Ricercatori giapponesi hanno acquisito preziose informazioni sui "granuli di stress": gruppi di RNA e proteine ​​che si formano quando le cellule sono stressate da fattori come calore, tossine e virus.


Poiché i granuli di stress sono collegati a una serie di malattie neurodegenerative, capire come si formano e come possono essere ridotti è di grande interesse per il mondo medico. Il loro studio, pubblicato nel Journal of Cell Science, rivela il ruolo importante di due enzimi nel disassemblare i granuli di stress.


Questi due enzimi, chiamati USP5 e USP13, appartengono a un gruppo di circa 100 deubiquitilasi conosciute, la cui funzione si ritiene sia il taglio delle catene di ubiquitina [1] all'interno dei granuli di stress.


Lo studio è il culmine di oltre cinque anni di lavoro del team, che include Masayuki Komada, Toshiaki Fukushima e Shunsuke Matsumoto del Tokyo Institute of Technology (Tokyo Tech). Il primo autore Xuan Xie, studente di dottorato nel laboratorio di Komada, ha descritto come sono arrivati ​​al loro momento "eureka" in un'intervista alla rivista.

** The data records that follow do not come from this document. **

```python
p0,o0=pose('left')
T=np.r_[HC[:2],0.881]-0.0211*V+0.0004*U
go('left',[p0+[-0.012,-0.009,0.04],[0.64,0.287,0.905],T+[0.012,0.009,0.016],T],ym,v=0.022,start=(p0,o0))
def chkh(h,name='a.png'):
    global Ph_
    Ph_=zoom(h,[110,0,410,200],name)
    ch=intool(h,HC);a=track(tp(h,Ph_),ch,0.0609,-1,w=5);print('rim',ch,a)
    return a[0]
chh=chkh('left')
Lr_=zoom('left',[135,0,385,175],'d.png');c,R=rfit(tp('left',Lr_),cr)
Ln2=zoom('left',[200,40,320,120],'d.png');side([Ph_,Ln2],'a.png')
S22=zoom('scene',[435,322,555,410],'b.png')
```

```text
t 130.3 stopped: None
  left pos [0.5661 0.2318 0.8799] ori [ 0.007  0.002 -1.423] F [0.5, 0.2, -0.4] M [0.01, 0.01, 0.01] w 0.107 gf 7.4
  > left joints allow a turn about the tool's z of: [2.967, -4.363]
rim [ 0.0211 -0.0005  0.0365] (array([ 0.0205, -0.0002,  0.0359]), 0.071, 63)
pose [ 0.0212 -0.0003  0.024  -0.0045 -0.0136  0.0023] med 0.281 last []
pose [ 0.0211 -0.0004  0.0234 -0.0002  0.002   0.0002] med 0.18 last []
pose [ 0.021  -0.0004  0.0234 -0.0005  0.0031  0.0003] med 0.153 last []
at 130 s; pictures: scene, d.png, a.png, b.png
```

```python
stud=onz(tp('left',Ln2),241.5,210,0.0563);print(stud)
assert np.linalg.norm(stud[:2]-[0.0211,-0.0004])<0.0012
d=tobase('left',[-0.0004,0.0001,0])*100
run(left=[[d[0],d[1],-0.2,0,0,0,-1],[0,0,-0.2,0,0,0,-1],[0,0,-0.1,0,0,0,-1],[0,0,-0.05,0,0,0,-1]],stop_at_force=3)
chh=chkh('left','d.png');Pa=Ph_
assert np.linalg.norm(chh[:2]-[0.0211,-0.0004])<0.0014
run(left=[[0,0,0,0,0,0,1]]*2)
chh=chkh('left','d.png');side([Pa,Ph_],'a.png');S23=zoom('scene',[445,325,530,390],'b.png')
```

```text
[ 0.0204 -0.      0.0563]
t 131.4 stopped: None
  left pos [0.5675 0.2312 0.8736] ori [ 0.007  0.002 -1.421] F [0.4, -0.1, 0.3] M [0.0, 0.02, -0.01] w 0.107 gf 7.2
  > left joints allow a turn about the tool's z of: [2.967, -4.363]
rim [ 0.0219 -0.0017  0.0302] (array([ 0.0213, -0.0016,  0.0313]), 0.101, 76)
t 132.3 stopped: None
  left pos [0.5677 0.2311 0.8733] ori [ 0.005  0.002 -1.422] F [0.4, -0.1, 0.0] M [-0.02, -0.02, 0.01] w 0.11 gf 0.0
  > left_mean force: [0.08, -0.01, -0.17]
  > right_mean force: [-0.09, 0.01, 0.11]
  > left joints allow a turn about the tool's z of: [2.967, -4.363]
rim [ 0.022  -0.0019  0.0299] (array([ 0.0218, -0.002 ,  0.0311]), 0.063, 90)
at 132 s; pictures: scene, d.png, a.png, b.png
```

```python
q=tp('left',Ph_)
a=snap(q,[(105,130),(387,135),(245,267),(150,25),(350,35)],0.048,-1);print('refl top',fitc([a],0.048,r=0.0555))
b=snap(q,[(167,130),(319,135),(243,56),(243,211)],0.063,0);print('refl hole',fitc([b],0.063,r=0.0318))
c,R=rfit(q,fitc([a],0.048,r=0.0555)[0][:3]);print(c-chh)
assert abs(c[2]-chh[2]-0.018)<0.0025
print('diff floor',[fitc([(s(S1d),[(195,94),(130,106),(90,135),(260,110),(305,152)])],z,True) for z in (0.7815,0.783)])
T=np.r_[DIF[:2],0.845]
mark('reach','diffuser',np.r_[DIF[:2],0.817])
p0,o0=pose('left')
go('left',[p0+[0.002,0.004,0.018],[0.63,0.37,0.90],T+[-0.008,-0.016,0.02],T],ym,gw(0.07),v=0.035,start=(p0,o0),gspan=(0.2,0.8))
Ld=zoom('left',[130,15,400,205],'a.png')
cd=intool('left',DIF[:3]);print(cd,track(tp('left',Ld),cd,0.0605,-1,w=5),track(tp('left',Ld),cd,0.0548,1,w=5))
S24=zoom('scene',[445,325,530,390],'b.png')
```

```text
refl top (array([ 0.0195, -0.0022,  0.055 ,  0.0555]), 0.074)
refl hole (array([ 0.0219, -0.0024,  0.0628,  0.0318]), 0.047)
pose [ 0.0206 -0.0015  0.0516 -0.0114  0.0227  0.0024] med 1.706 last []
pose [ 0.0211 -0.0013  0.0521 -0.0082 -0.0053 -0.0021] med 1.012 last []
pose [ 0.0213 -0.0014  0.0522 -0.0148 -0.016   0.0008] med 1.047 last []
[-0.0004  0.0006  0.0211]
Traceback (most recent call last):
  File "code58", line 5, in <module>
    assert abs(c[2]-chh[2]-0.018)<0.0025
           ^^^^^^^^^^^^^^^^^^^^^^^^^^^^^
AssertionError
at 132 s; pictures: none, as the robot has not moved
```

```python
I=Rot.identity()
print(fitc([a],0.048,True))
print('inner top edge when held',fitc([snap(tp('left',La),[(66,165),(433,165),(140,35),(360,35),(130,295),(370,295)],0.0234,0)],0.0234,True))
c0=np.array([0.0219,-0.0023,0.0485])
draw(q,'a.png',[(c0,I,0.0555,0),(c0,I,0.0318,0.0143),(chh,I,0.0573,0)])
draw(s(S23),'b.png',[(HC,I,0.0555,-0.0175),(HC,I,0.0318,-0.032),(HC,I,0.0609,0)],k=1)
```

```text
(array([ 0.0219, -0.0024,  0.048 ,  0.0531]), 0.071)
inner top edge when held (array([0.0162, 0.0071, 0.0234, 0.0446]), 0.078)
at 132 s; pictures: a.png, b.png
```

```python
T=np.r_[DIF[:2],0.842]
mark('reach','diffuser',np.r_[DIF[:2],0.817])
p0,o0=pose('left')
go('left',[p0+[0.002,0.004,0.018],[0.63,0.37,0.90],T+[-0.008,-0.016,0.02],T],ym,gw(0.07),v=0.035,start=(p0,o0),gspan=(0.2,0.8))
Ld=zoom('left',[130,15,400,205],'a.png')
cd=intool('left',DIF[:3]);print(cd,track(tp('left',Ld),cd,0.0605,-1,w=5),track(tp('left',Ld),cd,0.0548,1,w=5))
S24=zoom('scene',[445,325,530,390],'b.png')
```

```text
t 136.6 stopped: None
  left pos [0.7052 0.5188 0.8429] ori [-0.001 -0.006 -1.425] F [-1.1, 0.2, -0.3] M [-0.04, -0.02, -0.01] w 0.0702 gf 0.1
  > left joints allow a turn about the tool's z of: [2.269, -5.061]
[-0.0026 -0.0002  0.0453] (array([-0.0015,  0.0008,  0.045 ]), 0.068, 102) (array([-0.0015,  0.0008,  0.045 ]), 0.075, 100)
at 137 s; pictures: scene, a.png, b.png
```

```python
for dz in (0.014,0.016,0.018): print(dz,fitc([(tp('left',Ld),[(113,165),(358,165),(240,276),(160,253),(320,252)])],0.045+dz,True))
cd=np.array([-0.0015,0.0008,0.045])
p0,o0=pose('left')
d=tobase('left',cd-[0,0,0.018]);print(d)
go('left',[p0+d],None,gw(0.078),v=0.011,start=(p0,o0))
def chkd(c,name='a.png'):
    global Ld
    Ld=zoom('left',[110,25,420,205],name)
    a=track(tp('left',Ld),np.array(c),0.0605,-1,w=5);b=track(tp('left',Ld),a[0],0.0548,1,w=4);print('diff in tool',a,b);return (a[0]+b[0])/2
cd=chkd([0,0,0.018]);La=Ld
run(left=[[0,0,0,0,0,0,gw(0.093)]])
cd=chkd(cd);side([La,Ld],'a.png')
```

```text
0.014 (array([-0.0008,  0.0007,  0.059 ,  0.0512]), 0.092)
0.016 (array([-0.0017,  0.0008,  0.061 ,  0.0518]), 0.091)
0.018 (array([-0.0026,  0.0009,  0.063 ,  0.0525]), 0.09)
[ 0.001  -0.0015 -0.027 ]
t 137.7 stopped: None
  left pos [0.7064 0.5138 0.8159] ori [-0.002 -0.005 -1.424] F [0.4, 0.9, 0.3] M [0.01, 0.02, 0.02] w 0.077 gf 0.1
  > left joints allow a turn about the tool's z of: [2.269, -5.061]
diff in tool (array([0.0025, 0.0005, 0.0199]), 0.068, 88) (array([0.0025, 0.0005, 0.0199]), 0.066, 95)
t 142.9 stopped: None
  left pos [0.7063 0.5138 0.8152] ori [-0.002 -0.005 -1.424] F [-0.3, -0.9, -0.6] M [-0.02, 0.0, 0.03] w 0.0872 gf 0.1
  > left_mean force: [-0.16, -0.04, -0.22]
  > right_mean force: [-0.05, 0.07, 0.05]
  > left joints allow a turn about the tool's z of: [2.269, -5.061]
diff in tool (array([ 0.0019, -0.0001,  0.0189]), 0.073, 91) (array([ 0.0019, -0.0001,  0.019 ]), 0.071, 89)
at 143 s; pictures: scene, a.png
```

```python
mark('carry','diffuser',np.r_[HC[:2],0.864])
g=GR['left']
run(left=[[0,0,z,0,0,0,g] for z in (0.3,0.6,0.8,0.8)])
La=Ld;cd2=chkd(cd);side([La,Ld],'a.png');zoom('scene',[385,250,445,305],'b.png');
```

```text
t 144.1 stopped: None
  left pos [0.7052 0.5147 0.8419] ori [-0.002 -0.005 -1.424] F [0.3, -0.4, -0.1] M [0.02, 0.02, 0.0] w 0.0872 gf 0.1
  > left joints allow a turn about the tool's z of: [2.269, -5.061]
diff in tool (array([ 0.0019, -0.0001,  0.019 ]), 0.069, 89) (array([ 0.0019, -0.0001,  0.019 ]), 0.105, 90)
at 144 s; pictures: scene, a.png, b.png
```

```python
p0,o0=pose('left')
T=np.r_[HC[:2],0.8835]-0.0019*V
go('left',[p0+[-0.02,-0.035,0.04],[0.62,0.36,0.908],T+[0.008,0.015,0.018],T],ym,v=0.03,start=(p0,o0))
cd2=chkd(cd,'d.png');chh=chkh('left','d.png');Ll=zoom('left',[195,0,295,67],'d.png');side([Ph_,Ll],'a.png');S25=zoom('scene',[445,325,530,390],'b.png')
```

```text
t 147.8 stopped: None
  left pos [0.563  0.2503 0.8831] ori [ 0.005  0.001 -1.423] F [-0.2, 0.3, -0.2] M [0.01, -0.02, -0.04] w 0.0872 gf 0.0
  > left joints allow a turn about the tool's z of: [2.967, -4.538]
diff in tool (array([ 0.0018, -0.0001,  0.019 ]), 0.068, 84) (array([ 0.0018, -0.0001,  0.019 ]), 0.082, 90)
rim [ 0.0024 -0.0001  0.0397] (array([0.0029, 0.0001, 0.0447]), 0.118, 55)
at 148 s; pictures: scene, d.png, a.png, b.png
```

Come primo passo, i ricercatori hanno dimostrato che USP5 e USP13 sono reclutati preferenzialmente in granuli da stress indotti dal calore: "Abbiamo scoperto che i granuli di stress indotti dal calore contengono catene di ubiquitina, molto più che nei granuli di stress indotti da altri fattori di stress", spiega Fukushima. "Questo implica che le catene di ubiquitina potrebbero reclutare USP5 e USP13 ai granuli dello stress".


È importante sottolineare che, poiché le catene di ubiquitina si trovano spesso nei granuli di stress nelle malattie neurodegenerative, i granuli di stress indotti dal calore hanno fornito un buon modello per ulteriori indagini.


Successivamente, il team ha confrontato ciò che accade alle cellule con shock termico con e senza i due enzimi. Le cellule sono state esposte ad una temperatura di 44°C per un'ora e sono ritornate a 37°C per un'ora. Durante il periodo di recupero, nelle cellule prive di USP5 e USP13, il team ha scoperto che è stato ritardato lo smantellamento dei granuli di stress. Nello specifico, nelle cellule contenenti USP5 e USP13, la percentuale di cellule con granuli di stress è scesa al 14%, mentre questa percentuale era del 60% o più nelle cellule senza i due enzimi.


I risultati suggeriscono che la presenza di USP5 e USP13 è fondamentale per lo smontaggio dei granuli di stress. Sebbene i meccanismi esatti debbano ancora essere determinati, i ricercatori propongono che l'USP5 idrolizzi o "tagli" catene di ubiquitina non ancorate, mentre l'USP13 taglia le catene di ubiquitina coniugate alle proteine [2]. "Abbiamo concluso che entrambe le reazioni sono necessarie perché ci sia una efficace destabilizzazione dei granuli di stress", afferma Fukushima.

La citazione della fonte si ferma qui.